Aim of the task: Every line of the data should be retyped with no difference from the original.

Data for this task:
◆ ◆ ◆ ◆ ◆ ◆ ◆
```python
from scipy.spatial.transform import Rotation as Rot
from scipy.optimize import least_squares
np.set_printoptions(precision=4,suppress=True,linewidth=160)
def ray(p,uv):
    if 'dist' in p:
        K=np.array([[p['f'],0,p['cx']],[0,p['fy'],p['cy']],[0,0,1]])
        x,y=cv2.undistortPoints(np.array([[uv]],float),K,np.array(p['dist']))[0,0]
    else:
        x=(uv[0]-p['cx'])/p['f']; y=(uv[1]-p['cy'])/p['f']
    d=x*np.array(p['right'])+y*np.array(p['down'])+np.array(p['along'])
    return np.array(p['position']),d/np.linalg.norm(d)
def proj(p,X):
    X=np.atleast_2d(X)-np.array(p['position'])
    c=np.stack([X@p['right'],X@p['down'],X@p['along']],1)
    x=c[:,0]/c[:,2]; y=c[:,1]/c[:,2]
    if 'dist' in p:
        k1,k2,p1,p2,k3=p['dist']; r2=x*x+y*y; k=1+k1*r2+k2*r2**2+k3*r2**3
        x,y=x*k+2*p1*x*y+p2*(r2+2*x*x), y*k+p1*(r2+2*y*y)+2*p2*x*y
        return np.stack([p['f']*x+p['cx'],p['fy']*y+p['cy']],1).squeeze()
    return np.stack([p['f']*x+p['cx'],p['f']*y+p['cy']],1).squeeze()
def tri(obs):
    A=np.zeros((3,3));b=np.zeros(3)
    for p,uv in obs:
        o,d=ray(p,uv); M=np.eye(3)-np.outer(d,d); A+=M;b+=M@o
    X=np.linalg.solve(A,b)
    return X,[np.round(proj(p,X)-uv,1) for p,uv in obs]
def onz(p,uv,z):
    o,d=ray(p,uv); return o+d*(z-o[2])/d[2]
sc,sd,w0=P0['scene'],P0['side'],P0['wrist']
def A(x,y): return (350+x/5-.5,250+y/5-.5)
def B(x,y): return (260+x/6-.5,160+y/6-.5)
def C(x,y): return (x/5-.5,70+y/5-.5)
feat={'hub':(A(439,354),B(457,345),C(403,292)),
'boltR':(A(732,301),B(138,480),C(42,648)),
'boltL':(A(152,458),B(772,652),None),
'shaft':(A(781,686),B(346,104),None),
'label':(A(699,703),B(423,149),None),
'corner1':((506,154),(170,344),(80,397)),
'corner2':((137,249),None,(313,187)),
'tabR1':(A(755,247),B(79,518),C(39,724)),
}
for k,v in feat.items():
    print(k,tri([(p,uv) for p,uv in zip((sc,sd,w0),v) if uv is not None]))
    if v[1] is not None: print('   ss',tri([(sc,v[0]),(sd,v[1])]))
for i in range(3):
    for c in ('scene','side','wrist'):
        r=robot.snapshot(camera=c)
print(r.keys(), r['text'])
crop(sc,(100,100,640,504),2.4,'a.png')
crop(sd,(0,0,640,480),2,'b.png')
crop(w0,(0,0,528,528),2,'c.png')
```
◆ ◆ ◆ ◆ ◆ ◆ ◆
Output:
```python
from scipy.spatial.transform import Rotation as Rot
from scipy.optimize import least_squares
np.set_printoptions(precision=4,suppress=True,linewidth=160)
def ray(p,uv):
    if 'dist' in p:
        K=np.array([[p['f'],0,p['cx']],[0,p['fy'],p['cy']],[0,0,1]])
        x,y=cv2.undistortPoints(np.array([[uv]],float),K,np.array(p['dist']))[0,0]
    else:
        x=(uv[0]-p['cx'])/p['f']; y=(uv[1]-p['cy'])/p['f']
    d=x*np.array(p['right'])+y*np.array(p['down'])+np.array(p['along'])
    return np.array(p['position']),d/np.linalg.norm(d)
def proj(p,X):
    X=np.atleast_2d(X)-np.array(p['position'])
    c=np.stack([X@p['right'],X@p['down'],X@p['along']],1)
    x=c[:,0]/c[:,2]; y=c[:,1]/c[:,2]
    if 'dist' in p:
        k1,k2,p1,p2,k3=p['dist']; r2=x*x+y*y; k=1+k1*r2+k2*r2**2+k3*r2**3
        x,y=x*k+2*p1*x*y+p2*(r2+2*x*x), y*k+p1*(r2+2*y*y)+2*p2*x*y
        return np.stack([p['f']*x+p['cx'],p['fy']*y+p['cy']],1).squeeze()
    return np.stack([p['f']*x+p['cx'],p['f']*y+p['cy']],1).squeeze()
def tri(obs):
    A=np.zeros((3,3));b=np.zeros(3)
    for p,uv in obs:
        o,d=ray(p,uv); M=np.eye(3)-np.outer(d,d); A+=M;b+=M@o
    X=np.linalg.solve(A,b)
    return X,[np.round(proj(p,X)-uv,1) for p,uv in obs]
def onz(p,uv,z):
    o,d=ray(p,uv); return o+d*(z-o[2])/d[2]
sc,sd,w0=P0['scene'],P0['side'],P0['wrist']
def A(x,y): return (350+x/5-.5,250+y/5-.5)
def B(x,y): return (260+x/6-.5,160+y/6-.5)
def C(x,y): return (x/5-.5,70+y/5-.5)
feat={'hub':(A(439,354),B(457,345),C(403,292)),
'boltR':(A(732,301),B(138,480),C(42,648)),
'boltL':(A(152,458),B(772,652),None),
'shaft':(A(781,686),B(346,104),None),
'label':(A(699,703),B(423,149),None),
'corner1':((506,154),(170,344),(80,397)),
'corner2':((137,249),None,(313,187)),
'tabR1':(A(755,247),B(79,518),C(39,724)),
}
for k,v in feat.items():
    print(k,tri([(p,uv) for p,uv in zip((sc,sd,w0),v) if uv is not None]))
    if v[1] is not None: print('   ss',tri([(sc,v[0]),(sd,v[1])]))
for i in range(3):
    for c in ('scene','side','wrist'):
        r=robot.snapshot(camera=c)
print(r.keys(), r['text'])
crop(sc,(100,100,640,504),2.4,'a.png')
crop(sd,(0,0,640,480),2,'b.png')
crop(w0,(0,0,528,528),2,'c.png')
```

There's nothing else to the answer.